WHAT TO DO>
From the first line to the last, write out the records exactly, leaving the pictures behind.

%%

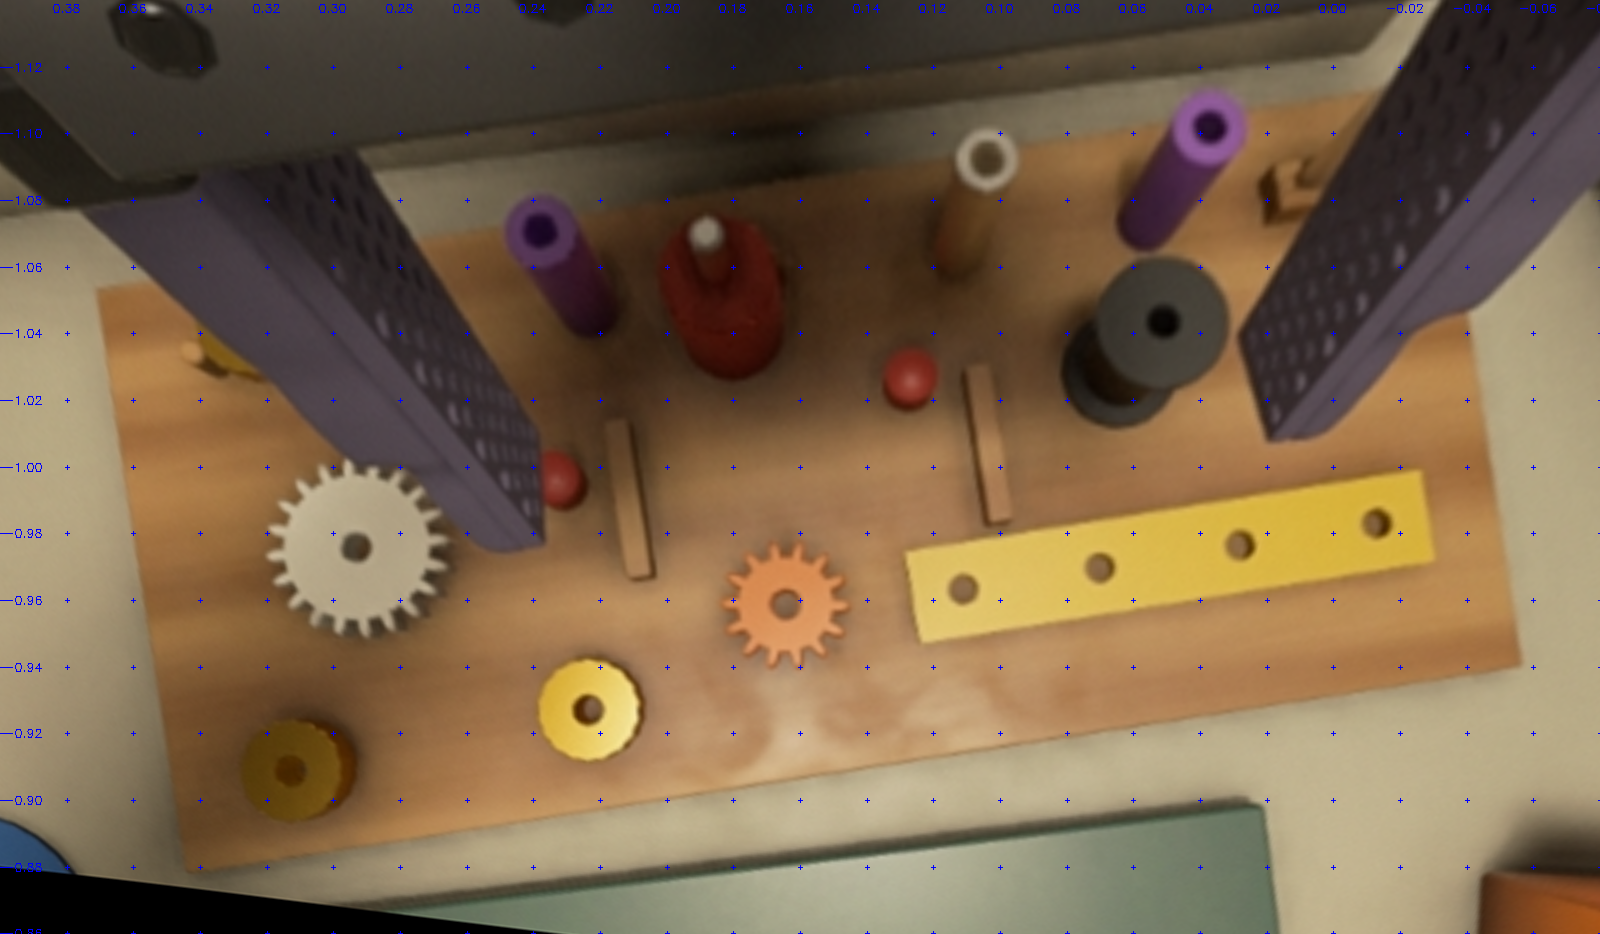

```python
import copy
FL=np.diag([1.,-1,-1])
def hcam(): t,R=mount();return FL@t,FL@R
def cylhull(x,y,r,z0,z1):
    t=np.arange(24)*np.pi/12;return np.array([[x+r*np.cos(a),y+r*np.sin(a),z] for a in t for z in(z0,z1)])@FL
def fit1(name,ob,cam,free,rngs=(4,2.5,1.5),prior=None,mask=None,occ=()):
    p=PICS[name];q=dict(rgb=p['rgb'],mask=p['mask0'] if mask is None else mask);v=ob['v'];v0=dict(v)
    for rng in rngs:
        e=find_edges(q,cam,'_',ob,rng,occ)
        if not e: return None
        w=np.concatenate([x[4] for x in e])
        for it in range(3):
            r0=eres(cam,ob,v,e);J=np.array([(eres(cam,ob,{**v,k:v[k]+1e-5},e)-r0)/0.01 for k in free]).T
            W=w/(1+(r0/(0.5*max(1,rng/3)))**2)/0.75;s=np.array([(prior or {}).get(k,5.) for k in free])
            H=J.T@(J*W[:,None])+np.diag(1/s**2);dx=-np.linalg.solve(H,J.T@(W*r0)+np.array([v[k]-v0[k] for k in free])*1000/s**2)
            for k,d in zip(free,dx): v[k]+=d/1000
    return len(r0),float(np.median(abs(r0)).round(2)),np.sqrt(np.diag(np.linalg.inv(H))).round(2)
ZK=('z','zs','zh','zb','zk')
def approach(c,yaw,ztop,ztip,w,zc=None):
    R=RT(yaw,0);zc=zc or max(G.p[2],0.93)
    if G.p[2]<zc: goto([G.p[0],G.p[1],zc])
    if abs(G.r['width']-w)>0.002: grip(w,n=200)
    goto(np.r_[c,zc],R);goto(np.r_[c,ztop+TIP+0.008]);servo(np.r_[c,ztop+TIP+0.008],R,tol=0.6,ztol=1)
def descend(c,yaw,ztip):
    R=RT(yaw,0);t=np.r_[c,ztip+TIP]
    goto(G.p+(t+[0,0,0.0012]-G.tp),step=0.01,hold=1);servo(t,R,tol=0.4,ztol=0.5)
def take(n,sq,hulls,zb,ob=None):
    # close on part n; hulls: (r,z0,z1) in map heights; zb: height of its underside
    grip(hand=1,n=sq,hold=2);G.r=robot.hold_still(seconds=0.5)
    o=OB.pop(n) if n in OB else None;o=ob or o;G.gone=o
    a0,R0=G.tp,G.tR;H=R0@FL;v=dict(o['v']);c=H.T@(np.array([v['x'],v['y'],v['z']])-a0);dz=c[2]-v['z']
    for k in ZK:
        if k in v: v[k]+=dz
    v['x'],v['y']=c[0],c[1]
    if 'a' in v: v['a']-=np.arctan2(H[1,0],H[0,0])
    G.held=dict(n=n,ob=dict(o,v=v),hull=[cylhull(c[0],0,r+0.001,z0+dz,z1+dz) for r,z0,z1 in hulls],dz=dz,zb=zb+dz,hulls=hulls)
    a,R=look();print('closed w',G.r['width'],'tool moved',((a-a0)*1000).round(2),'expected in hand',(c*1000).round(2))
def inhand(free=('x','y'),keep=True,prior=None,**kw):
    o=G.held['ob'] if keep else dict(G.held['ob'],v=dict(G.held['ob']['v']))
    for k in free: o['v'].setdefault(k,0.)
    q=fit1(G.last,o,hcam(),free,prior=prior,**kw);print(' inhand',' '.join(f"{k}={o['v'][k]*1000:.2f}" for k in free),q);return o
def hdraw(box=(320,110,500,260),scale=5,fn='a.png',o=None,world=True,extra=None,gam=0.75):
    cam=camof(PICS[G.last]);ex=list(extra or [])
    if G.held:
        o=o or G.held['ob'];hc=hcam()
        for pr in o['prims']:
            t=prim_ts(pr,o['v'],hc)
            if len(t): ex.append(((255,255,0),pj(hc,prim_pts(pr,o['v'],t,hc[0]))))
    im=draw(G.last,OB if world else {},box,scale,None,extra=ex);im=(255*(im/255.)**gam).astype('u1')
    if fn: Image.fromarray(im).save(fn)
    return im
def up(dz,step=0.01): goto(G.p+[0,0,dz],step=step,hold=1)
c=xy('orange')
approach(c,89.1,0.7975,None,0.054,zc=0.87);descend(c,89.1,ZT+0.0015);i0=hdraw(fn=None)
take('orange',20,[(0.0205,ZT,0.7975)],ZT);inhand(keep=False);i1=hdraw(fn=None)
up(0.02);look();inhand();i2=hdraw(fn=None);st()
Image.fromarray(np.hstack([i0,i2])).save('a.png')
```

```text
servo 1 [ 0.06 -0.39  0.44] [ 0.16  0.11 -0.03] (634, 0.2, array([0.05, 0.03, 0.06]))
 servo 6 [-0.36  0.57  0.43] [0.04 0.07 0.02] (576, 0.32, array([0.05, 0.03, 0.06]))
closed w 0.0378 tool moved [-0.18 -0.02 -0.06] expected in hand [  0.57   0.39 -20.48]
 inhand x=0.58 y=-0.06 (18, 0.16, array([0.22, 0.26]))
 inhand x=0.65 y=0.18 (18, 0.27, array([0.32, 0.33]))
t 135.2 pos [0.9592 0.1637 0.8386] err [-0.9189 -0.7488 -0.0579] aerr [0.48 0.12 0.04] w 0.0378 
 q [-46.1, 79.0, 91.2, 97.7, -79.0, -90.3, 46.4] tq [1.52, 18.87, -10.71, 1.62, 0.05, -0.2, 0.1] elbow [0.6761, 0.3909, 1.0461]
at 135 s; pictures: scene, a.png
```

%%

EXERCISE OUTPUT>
```python
import copy
FL=np.diag([1.,-1,-1])
def hcam(): t,R=mount();return FL@t,FL@R
def cylhull(x,y,r,z0,z1):
    t=np.arange(24)*np.pi/12;return np.array([[x+r*np.cos(a),y+r*np.sin(a),z] for a in t for z in(z0,z1)])@FL
def fit1(name,ob,cam,free,rngs=(4,2.5,1.5),prior=None,mask=None,occ=()):
    p=PICS[name];q=dict(rgb=p['rgb'],mask=p['mask0'] if mask is None else mask);v=ob['v'];v0=dict(v)
    for rng in rngs:
        e=find_edges(q,cam,'_',ob,rng,occ)
        if not e: return None
        w=np.concatenate([x[4] for x in e])
        for it in range(3):
            r0=eres(cam,ob,v,e);J=np.array([(eres(cam,ob,{**v,k:v[k]+1e-5},e)-r0)/0.01 for k in free]).T
            W=w/(1+(r0/(0.5*max(1,rng/3)))**2)/0.75;s=np.array([(prior or {}).get(k,5.) for k in free])
            H=J.T@(J*W[:,None])+np.diag(1/s**2);dx=-np.linalg.solve(H,J.T@(W*r0)+np.array([v[k]-v0[k] for k in free])*1000/s**2)
            for k,d in zip(free,dx): v[k]+=d/1000
    return len(r0),float(np.median(abs(r0)).round(2)),np.sqrt(np.diag(np.linalg.inv(H))).round(2)
ZK=('z','zs','zh','zb','zk')
def approach(c,yaw,ztop,ztip,w,zc=None):
    R=RT(yaw,0);zc=zc or max(G.p[2],0.93)
    if G.p[2]<zc: goto([G.p[0],G.p[1],zc])
    if abs(G.r['width']-w)>0.002: grip(w,n=200)
    goto(np.r_[c,zc],R);goto(np.r_[c,ztop+TIP+0.008]);servo(np.r_[c,ztop+TIP+0.008],R,tol=0.6,ztol=1)
def descend(c,yaw,ztip):
    R=RT(yaw,0);t=np.r_[c,ztip+TIP]
    goto(G.p+(t+[0,0,0.0012]-G.tp),step=0.01,hold=1);servo(t,R,tol=0.4,ztol=0.5)
def take(n,sq,hulls,zb,ob=None):
    # close on part n; hulls: (r,z0,z1) in map heights; zb: height of its underside
    grip(hand=1,n=sq,hold=2);G.r=robot.hold_still(seconds=0.5)
    o=OB.pop(n) if n in OB else None;o=ob or o;G.gone=o
    a0,R0=G.tp,G.tR;H=R0@FL;v=dict(o['v']);c=H.T@(np.array([v['x'],v['y'],v['z']])-a0);dz=c[2]-v['z']
    for k in ZK:
        if k in v: v[k]+=dz
    v['x'],v['y']=c[0],c[1]
    if 'a' in v: v['a']-=np.arctan2(H[1,0],H[0,0])
    G.held=dict(n=n,ob=dict(o,v=v),hull=[cylhull(c[0],0,r+0.001,z0+dz,z1+dz) for r,z0,z1 in hulls],dz=dz,zb=zb+dz,hulls=hulls)
    a,R=look();print('closed w',G.r['width'],'tool moved',((a-a0)*1000).round(2),'expected in hand',(c*1000).round(2))
def inhand(free=('x','y'),keep=True,prior=None,**kw):
    o=G.held['ob'] if keep else dict(G.held['ob'],v=dict(G.held['ob']['v']))
    for k in free: o['v'].setdefault(k,0.)
    q=fit1(G.last,o,hcam(),free,prior=prior,**kw);print(' inhand',' '.join(f"{k}={o['v'][k]*1000:.2f}" for k in free),q);return o
def hdraw(box=(320,110,500,260),scale=5,fn='a.png',o=None,world=True,extra=None,gam=0.75):
    cam=camof(PICS[G.last]);ex=list(extra or [])
    if G.held:
        o=o or G.held['ob'];hc=hcam()
        for pr in o['prims']:
            t=prim_ts(pr,o['v'],hc)
            if len(t): ex.append(((255,255,0),pj(hc,prim_pts(pr,o['v'],t,hc[0]))))
    im=draw(G.last,OB if world else {},box,scale,None,extra=ex);im=(255*(im/255.)**gam).astype('u1')
    if fn: Image.fromarray(im).save(fn)
    return im
def up(dz,step=0.01): goto(G.p+[0,0,dz],step=step,hold=1)
c=xy('orange')
approach(c,89.1,0.7975,None,0.054,zc=0.87);descend(c,89.1,ZT+0.0015);i0=hdraw(fn=None)
take('orange',20,[(0.0205,ZT,0.7975)],ZT);inhand(keep=False);i1=hdraw(fn=None)
up(0.02);look();inhand();i2=hdraw(fn=None);st()
Image.fromarray(np.hstack([i0,i2])).save('a.png')
```

```text
servo 1 [ 0.06 -0.39  0.44] [ 0.16  0.11 -0.03] (634, 0.2, array([0.05, 0.03, 0.06]))
 servo 6 [-0.36  0.57  0.43] [0.04 0.07 0.02] (576, 0.32, array([0.05, 0.03, 0.06]))
closed w 0.0378 tool moved [-0.18 -0.02 -0.06] expected in hand [  0.57   0.39 -20.48]
 inhand x=0.58 y=-0.06 (18, 0.16, array([0.22, 0.26]))
 inhand x=0.65 y=0.18 (18, 0.27, array([0.32, 0.33]))
t 135.2 pos [0.9592 0.1637 0.8386] err [-0.9189 -0.7488 -0.0579] aerr [0.48 0.12 0.04] w 0.0378 
 q [-46.1, 79.0, 91.2, 97.7, -79.0, -90.3, 46.4] tq [1.52, 18.87, -10.71, 1.62, 0.05, -0.2, 0.1] elbow [0.6761, 0.3909, 1.0461]
at 135 s; pictures: scene, a.png
```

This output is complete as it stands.